In 2005, a gift agreement was made for the development of the pedestrian plaza common areas located with Segerstrom Center for the Arts. As part of the Cornerstone Gift Agreement, Segerstrom initially pledged $5 million to the Circle of Honor Gift fund. He subsequently committed another $40 million to the development of the Renee and Henry Segerstrom Concert Hall and the overall Segerstrom Center for the Arts. A portion of the Circle of Honor Gift in the amount of $4 million was restricted for the sole purpose of funding construction costs for the pedestrian plaza and walkway areas of Segerstrom Center for the Arts.

An early partnership between Carnegie Hall and the Segerstrom Center for the Arts brought programming from Carnegie Hall's Ancient Paths, Modern Voices festival celebrating Chinese culture to Southern California. This resulted in a West Coast festival presented by the Philharmonic Society of Orange County and prominent partner institutions, and was the first time that Carnegie Hall's live festival programming reached audiences outside New York City. On June 7, 2010, Carnegie Hall presented him with the fourth Annual Medal of Excellence, which honors an executive whose accomplishments in the corporate sector complement Carnegie Hall's stature as one of the premier performance venues in the world.

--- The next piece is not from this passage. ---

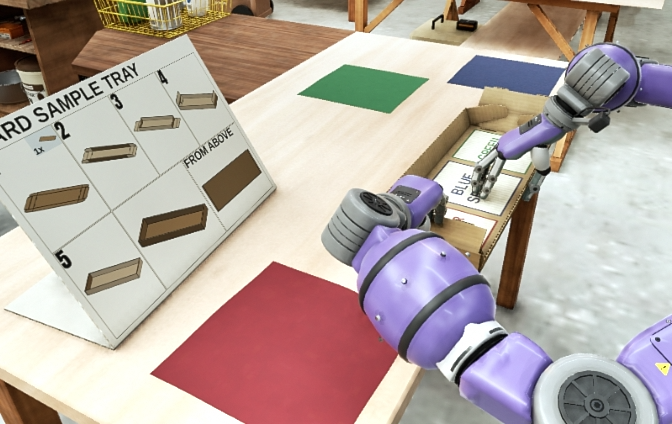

Over his lifetime, Segerstrom donated more than $100,000 to the American Ballet Theatre toward the advancement of their global presence and for the establishment of the American Ballet Theatre's William J. Gillespie School. He also spearheaded a partnership between the ballet company and the Segerstrom Center for the Arts. For nearly every season since the Center’s inception, American Ballet Theatre has brought productions to Orange County’s audiences at Segerstrom Hall while also partnering with the center on commissions and premieres.

==Death==
After a short illness, Segerstrom died in Newport Beach, California, on February 20, 2015, at the age of 91.

==Legacy==
Segerstrom is recognized for his service as founding chairman of the Orange County Performing Arts Center and his role in establishing the Centre for Social Innovation at Stanford University's Graduate School of Business.

The Segerstrom Center for the Arts, Segerstrom Hall, and Segerstrom Avenue in Santa Ana are named after him. Segerstrom High School in Santa Ana, which opened in 2005, is also named after him.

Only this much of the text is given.